Le secrétaire d'Etat chargé des Relations avec le Parlement a rappelé que le gouvernement avait fixé à 13 milliards d'euros, le montant des économies de fonctionnement qu'il attendait des collectivités locales. (Crédits : Philippe Wojazer)
Alors que la grogne monte du côté des collectivités locales, le porte-parole du gouvernement veut se montrer rassurant en évoquant le budget 2018. Devant les préfets, Emmanuel Macron a confirmé qu'il n'y aurait pas de baisse de la dotation globale de fonctionnement en 2018.

(Article publié le 5 septembre à 12h03 et mis à jour à 13h49)

Le porte-parole du gouvernement est on ne peut plus clair. "Pas de baisse de la dotation globale de fonctionnement des collectivités locales dans le budget 2018", a expliqué Christophe Castaner, sur France Inter ce mardi 5 septembre.

Selon lui, l'Etat ne baissera pas ses dotations aux collectivités locales en 2018 et prendra le temps de discuter des modalités de leur contribution à la baisse des dépenses publiques prévue par le gouvernement sur le quinquennat.

Dans un même temps, le secrétaire d'Etat chargé des Relations avec le Parlement a rappelé que le gouvernement avait fixé à 13 milliards d'euros, le montant des économies de fonctionnement qu'il attendait des collectivités locales.

"On veut prendre le temps de discuter avec les collectivités locales (...) pour diminuer les dépenses de fonctionnement et augmenter l'investissement."

Emmanuel Macron a confirmé dans la foulée, lors de son discours devant les préfets :

"Pour 2018, je vous le confirme officiellement, je n'ai pas souhaité procéder à une baisse brutale des dotations qui s'inscrive dans la droite ligne de 2017", a déclaré le chef de l'Etat. "Les crédits d'aménagement du territoire, de politique de la ville et l'ensemble des dotations aux collectivités seront maintenus. C'est un engagement pris, il sera respecté. (...) Cet engagement oblige, puisque j'ai demandé aux collectivités territoriales de faire des économies de fonctionnement. (... ) J'ai demandé aux collectivités de faire des efforts, j'ai donné des objectifs, il faut qu'ils soient tenus", a-t-il affirmé.

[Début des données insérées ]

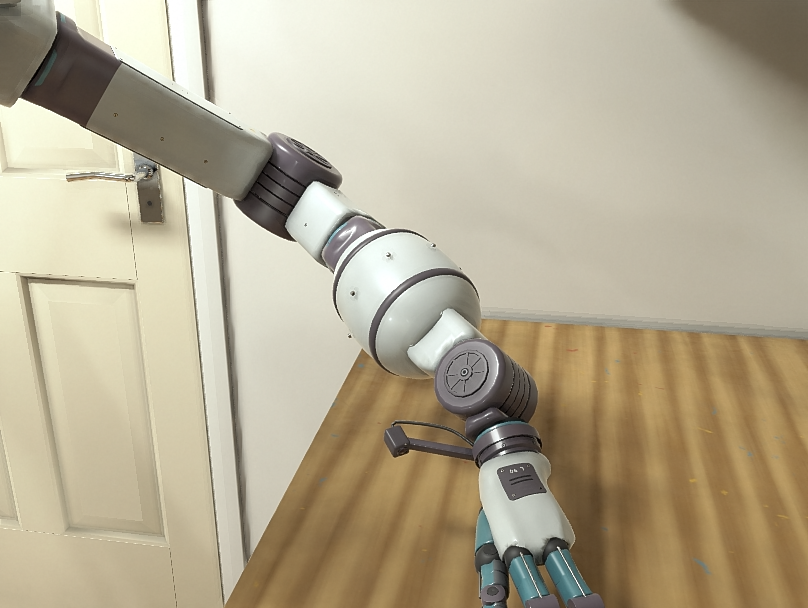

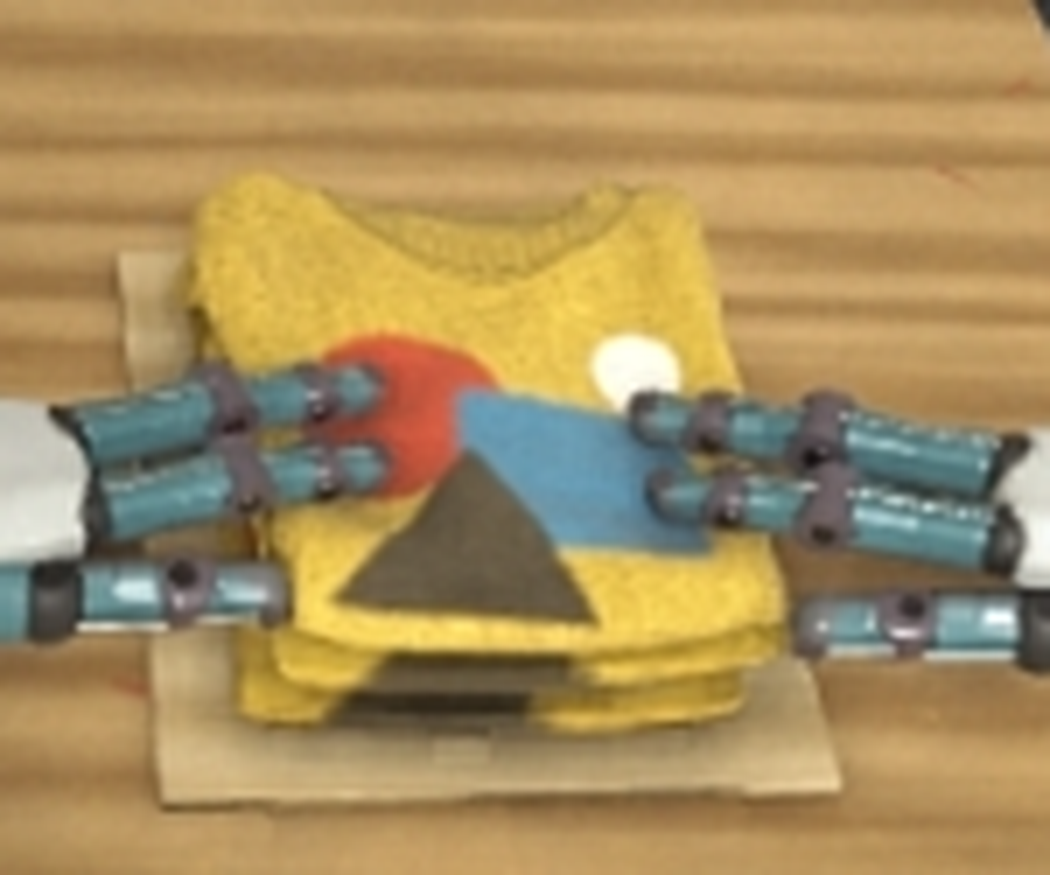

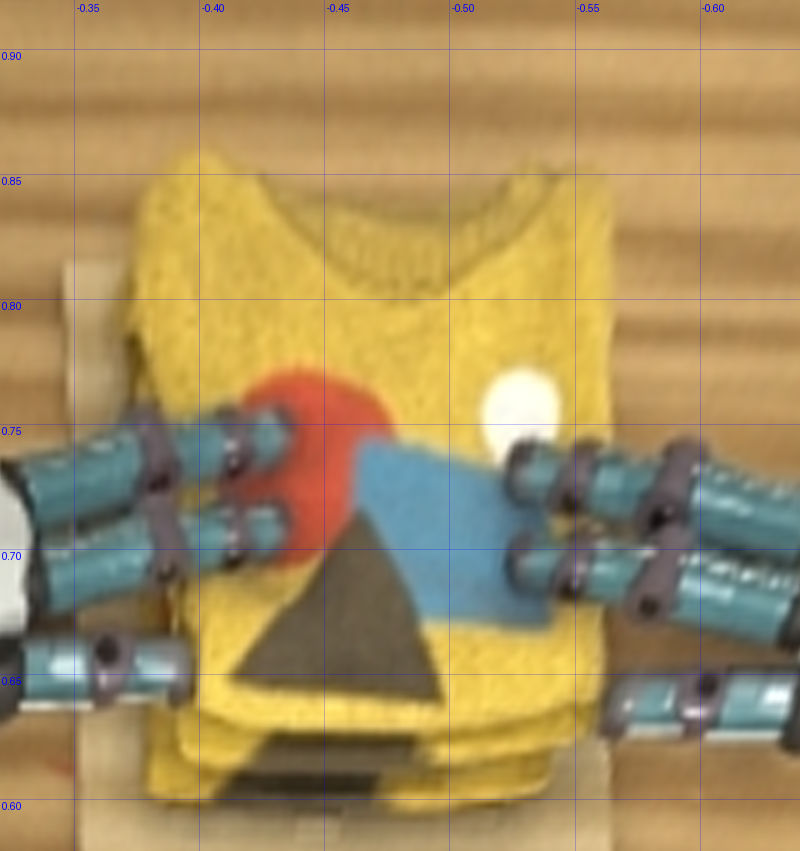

Le chef de l'Etat a précisé devant les préfets qu'ils auront "un rôle nouveau" dans l'application "du pacte financier entre l'Etat et les territoires". Et d'ajouter :

"Pour 300 collectivités représentant 80% des dépenses locales, ce suivi se fera dans le cadre de contrats financiers que vous serez chargés de préparer."

L'effort ailleurs que dans la baisse des dotations ?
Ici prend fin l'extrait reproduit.